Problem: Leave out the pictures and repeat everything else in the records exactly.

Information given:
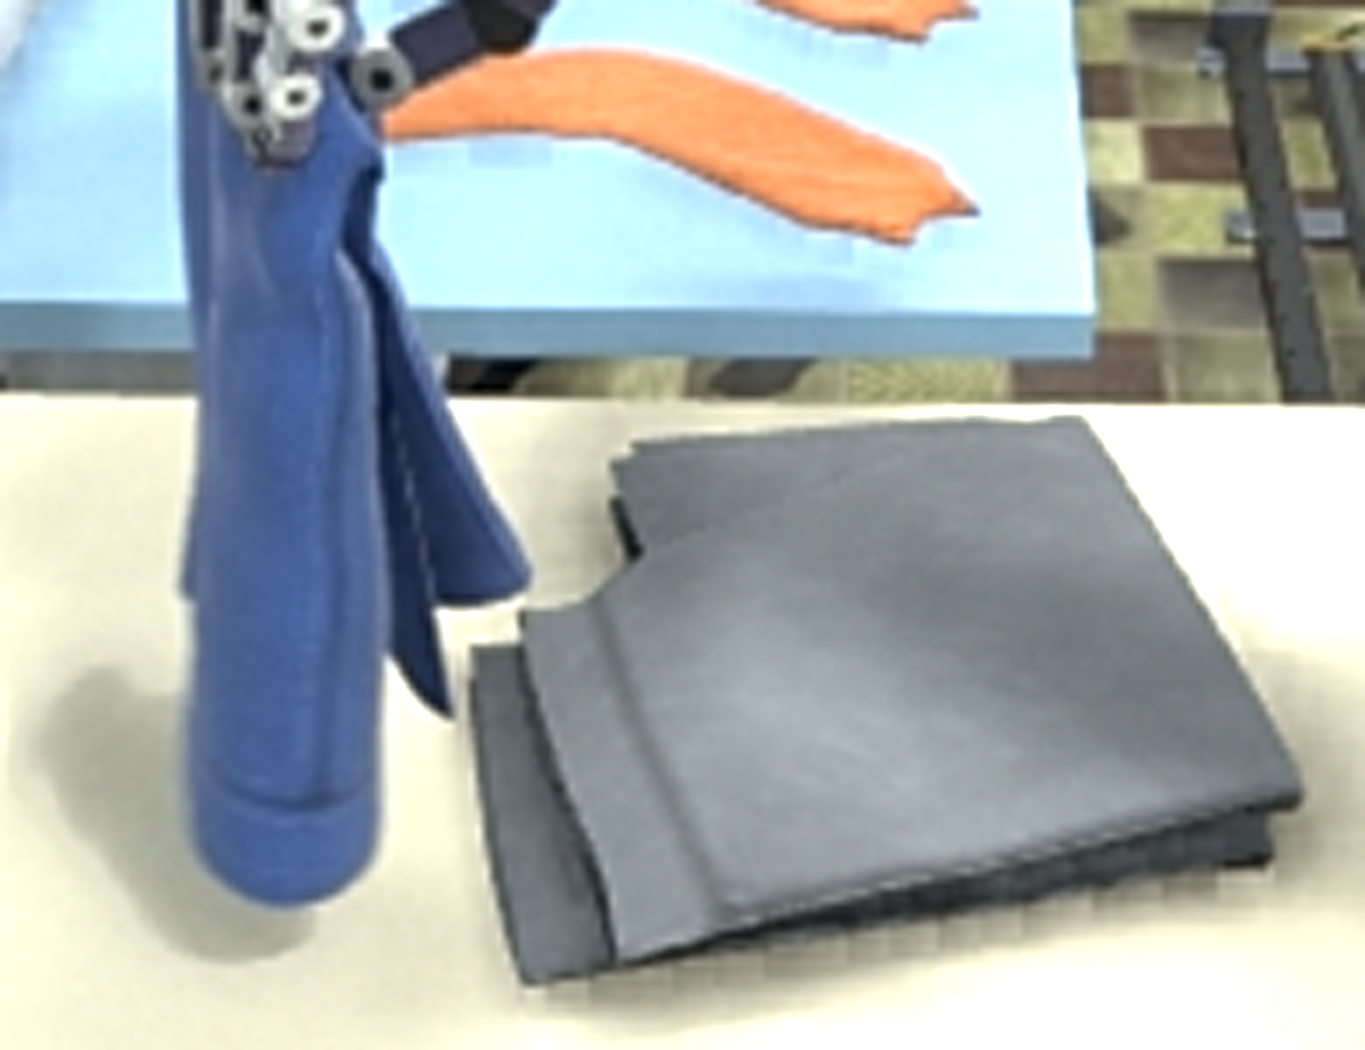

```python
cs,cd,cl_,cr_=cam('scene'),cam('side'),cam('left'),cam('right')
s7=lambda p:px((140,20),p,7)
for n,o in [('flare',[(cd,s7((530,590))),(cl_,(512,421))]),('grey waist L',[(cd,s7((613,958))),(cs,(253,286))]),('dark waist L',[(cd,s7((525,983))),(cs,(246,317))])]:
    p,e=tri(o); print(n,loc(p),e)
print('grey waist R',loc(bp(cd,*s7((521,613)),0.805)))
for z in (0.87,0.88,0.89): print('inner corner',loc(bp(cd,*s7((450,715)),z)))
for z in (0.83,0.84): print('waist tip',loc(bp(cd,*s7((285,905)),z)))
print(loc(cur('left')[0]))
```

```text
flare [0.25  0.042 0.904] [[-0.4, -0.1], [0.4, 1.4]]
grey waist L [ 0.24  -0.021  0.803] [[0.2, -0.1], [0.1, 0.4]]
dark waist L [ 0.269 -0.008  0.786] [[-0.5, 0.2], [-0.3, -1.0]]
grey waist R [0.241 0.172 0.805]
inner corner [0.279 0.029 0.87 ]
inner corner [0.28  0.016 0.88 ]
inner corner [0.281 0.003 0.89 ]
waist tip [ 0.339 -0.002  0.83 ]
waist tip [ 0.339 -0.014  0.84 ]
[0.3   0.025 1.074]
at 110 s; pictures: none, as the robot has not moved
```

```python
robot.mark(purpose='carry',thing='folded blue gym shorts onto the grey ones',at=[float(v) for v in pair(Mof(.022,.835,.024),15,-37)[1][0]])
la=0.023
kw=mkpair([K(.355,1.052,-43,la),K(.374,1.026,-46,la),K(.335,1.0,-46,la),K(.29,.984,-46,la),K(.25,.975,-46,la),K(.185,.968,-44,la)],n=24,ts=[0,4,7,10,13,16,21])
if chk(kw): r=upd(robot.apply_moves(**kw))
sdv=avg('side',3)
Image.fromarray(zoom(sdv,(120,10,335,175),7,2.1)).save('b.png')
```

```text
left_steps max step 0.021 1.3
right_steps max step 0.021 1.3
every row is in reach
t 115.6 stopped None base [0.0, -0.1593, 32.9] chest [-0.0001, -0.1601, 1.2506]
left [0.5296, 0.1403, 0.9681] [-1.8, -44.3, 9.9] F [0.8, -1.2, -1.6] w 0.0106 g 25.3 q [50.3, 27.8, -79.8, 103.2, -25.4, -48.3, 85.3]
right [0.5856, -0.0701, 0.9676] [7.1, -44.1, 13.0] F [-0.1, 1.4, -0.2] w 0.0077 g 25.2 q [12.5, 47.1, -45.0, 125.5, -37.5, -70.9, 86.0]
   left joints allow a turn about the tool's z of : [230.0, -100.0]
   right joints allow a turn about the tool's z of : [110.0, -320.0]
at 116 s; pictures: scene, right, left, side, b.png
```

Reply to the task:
```python
cs,cd,cl_,cr_=cam('scene'),cam('side'),cam('left'),cam('right')
s7=lambda p:px((140,20),p,7)
for n,o in [('flare',[(cd,s7((530,590))),(cl_,(512,421))]),('grey waist L',[(cd,s7((613,958))),(cs,(253,286))]),('dark waist L',[(cd,s7((525,983))),(cs,(246,317))])]:
    p,e=tri(o); print(n,loc(p),e)
print('grey waist R',loc(bp(cd,*s7((521,613)),0.805)))
for z in (0.87,0.88,0.89): print('inner corner',loc(bp(cd,*s7((450,715)),z)))
for z in (0.83,0.84): print('waist tip',loc(bp(cd,*s7((285,905)),z)))
print(loc(cur('left')[0]))
```

```text
flare [0.25  0.042 0.904] [[-0.4, -0.1], [0.4, 1.4]]
grey waist L [ 0.24  -0.021  0.803] [[0.2, -0.1], [0.1, 0.4]]
dark waist L [ 0.269 -0.008  0.786] [[-0.5, 0.2], [-0.3, -1.0]]
grey waist R [0.241 0.172 0.805]
inner corner [0.279 0.029 0.87 ]
inner corner [0.28  0.016 0.88 ]
inner corner [0.281 0.003 0.89 ]
waist tip [ 0.339 -0.002  0.83 ]
waist tip [ 0.339 -0.014  0.84 ]
[0.3   0.025 1.074]
at 110 s; pictures: none, as the robot has not moved
```

```python
robot.mark(purpose='carry',thing='folded blue gym shorts onto the grey ones',at=[float(v) for v in pair(Mof(.022,.835,.024),15,-37)[1][0]])
la=0.023
kw=mkpair([K(.355,1.052,-43,la),K(.374,1.026,-46,la),K(.335,1.0,-46,la),K(.29,.984,-46,la),K(.25,.975,-46,la),K(.185,.968,-44,la)],n=24,ts=[0,4,7,10,13,16,21])
if chk(kw): r=upd(robot.apply_moves(**kw))
sdv=avg('side',3)
Image.fromarray(zoom(sdv,(120,10,335,175),7,2.1)).save('b.png')
```

```text
left_steps max step 0.021 1.3
right_steps max step 0.021 1.3
every row is in reach
t 115.6 stopped None base [0.0, -0.1593, 32.9] chest [-0.0001, -0.1601, 1.2506]
left [0.5296, 0.1403, 0.9681] [-1.8, -44.3, 9.9] F [0.8, -1.2, -1.6] w 0.0106 g 25.3 q [50.3, 27.8, -79.8, 103.2, -25.4, -48.3, 85.3]
right [0.5856, -0.0701, 0.9676] [7.1, -44.1, 13.0] F [-0.1, 1.4, -0.2] w 0.0077 g 25.2 q [12.5, 47.1, -45.0, 125.5, -37.5, -70.9, 86.0]
   left joints allow a turn about the tool's z of : [230.0, -100.0]
   right joints allow a turn about the tool's z of : [110.0, -320.0]
at 116 s; pictures: scene, right, left, side, b.png
```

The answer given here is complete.